The probability of selecting a white ball from urn $B$ is $P(W_B|B_A) = \frac{6}{15}$.
The probability of this case is $P(B_A) \times P(W_B|B_A) = \frac{5}{8} \times \frac{6}{15} = \frac{30}{120} = \frac{10}{40}$.
The total probability of drawing a white ball from urn $B$ is $\frac{7}{40} + \frac{10}{40} = \frac{17}{40}$.

(C) Let $\lambda$ be the parameter (mean) of the Poisson distribution for the random variable $X$.
The probability mass function is given by $P(X=r) = \frac{\lambda^r e^{-\lambda}}{r!}$ for $r = 0, 1, 2, \dots$.
Given that $P(X=1) = P(X=2)$,we have:
$\frac{\lambda^1 e^{-\lambda}}{1!} = \frac{\lambda^2 e^{-\lambda}}{2!}$
$\lambda = \frac{\lambda^2}{2}$
Since $\lambda \neq 0$,we divide by $\lambda$ to get $1 = \frac{\lambda}{2}$,which implies $\lambda = 2$.
Now,we calculate $P(X=5)$:
$P(X=5) = \frac{\lambda^5 e^{-\lambda}}{5!} = \frac{2^5 e^{-2}}{120}$
$P(X=5) = \frac{32 e^{-2}}{120} = \frac{4}{15} e^{-2}$.

(B) For a binomial distribution,the mean is given by $np = 2$ and the variance is given by $npq = 1$.
Dividing the variance by the mean,we get $q = \frac{npq}{np} = \frac{1}{2}$.
Since $p = 1 - q$,we have $p = 1 - \frac{1}{2} = \frac{1}{2}$.
Substituting $p = \frac{1}{2}$ into $np = 2$,we get $n(\frac{1}{2}) = 2$,which implies $n = 4$.

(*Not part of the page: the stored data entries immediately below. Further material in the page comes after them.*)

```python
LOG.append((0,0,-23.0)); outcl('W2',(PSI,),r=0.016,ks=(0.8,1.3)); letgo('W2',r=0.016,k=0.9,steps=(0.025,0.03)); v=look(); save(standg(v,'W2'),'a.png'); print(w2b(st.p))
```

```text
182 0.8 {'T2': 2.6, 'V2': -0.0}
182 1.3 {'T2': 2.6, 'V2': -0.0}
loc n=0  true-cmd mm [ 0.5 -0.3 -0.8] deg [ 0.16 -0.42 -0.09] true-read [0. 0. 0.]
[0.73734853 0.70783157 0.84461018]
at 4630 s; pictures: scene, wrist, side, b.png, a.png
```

The probability mass function is $P(X = k) = \binom{n}{k} p^k q^{n-k}$.
We need to find $P(X \geq 1) = 1 - P(X = 0)$.
$P(X = 0) = \binom{4}{0} (\frac{1}{2})^0 (\frac{1}{2})^4 = 1 \times 1 \times \frac{1}{16} = \frac{1}{16}$.

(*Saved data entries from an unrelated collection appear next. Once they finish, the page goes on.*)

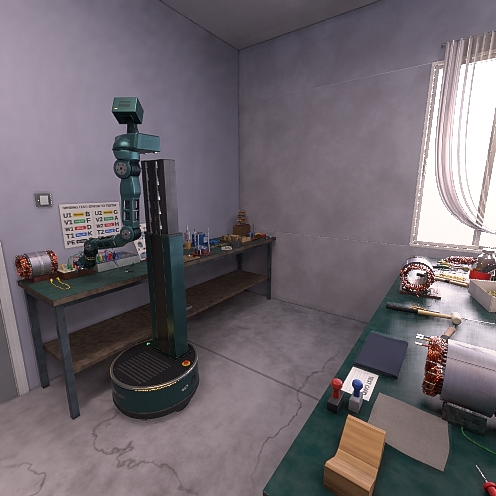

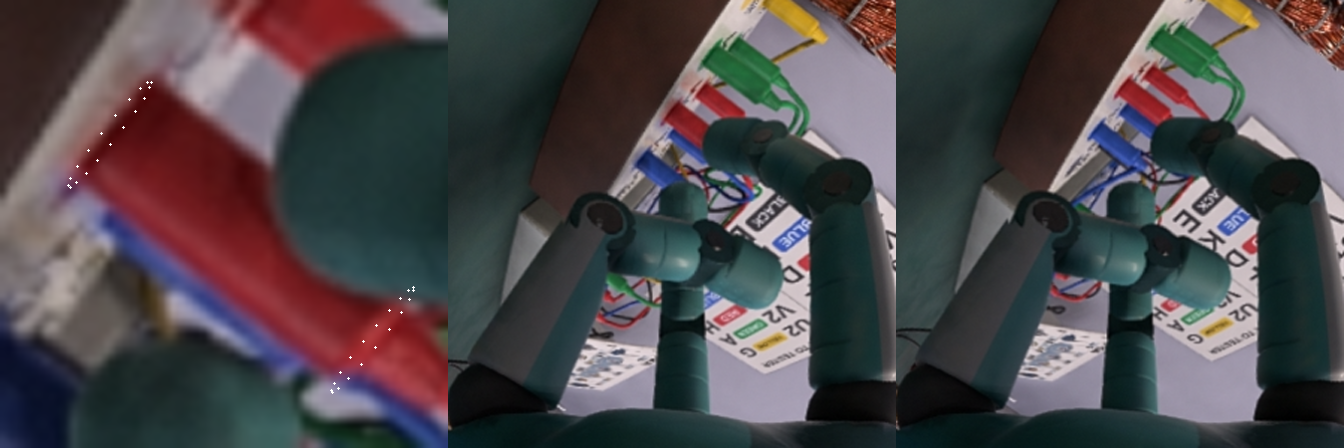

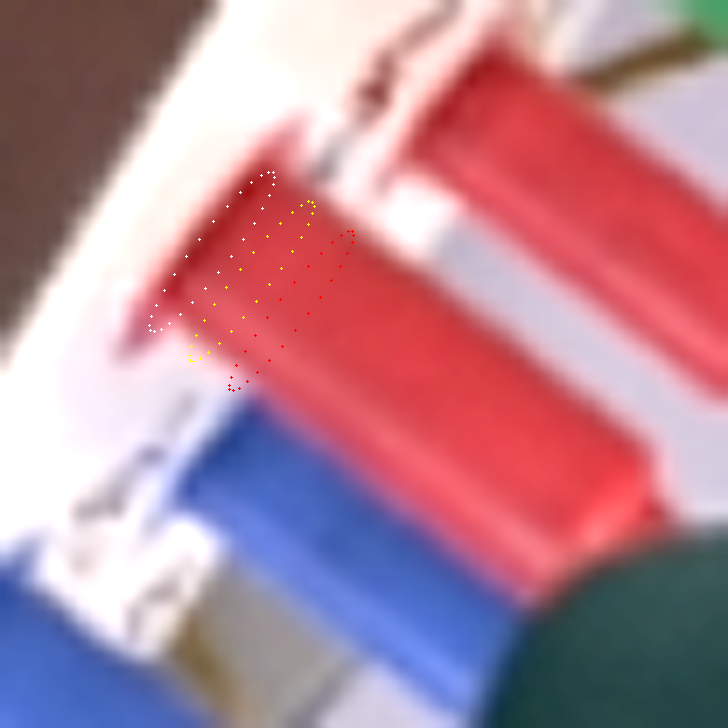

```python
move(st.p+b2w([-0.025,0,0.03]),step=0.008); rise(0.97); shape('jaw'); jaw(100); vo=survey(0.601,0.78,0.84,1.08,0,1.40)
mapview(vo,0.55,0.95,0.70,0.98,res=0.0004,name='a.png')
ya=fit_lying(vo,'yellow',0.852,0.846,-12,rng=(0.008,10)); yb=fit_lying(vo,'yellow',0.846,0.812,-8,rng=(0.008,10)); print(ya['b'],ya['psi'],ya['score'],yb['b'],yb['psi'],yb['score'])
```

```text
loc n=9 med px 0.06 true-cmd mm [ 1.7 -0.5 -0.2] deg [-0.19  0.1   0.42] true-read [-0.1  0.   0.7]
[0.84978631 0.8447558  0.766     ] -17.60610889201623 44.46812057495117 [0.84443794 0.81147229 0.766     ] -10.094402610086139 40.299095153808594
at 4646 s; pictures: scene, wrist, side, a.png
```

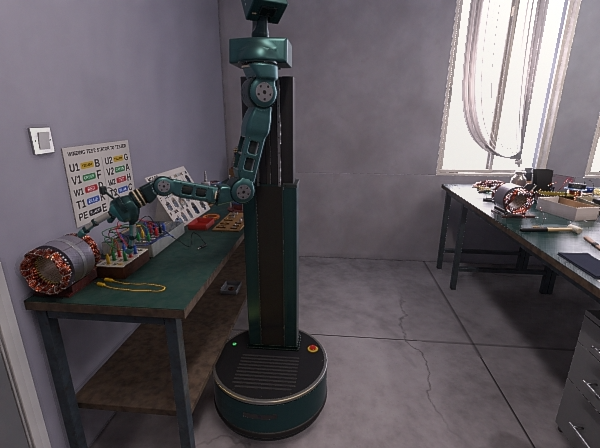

Therefore,$P(X \geq 1) = 1 - \frac{1}{16} = \frac{15}{16}$.

(C) White tin,an allotropic form of tin,is an example of a tetragonal crystal system.

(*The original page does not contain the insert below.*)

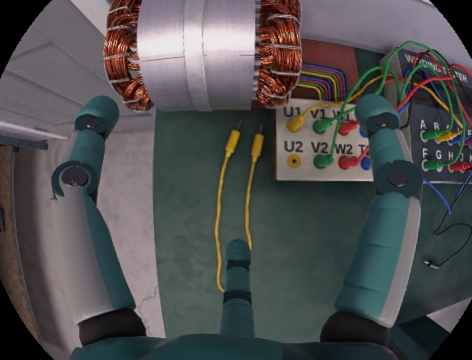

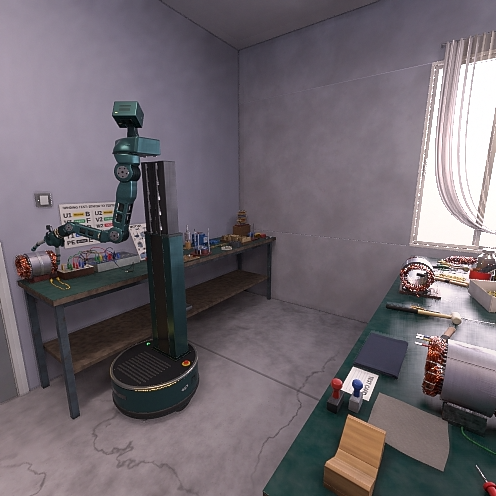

For a tetragonal system,the unit cell parameters are $a = b \neq c$ and $\alpha = \beta = \gamma = 90^{\circ}$.
The reasoning provided states $a=b=c$ and $\alpha=\beta=\gamma \neq 90^{\circ}$,which is incorrect.
Therefore,Assertion $(A)$ is true,but Reason $(R)$ is false.

(D) Given,the radius ratio of anion to cation $= 10 : 9.3$.
$\therefore$ The radius ratio of cation to anion $= 9.3 : 10 = 0.93$.
When the radius ratio of cation to anion lies between $0.732$ and $1.00$,the coordination number is $8$.
Thus,the coordination number of the cation in the crystal is $8$.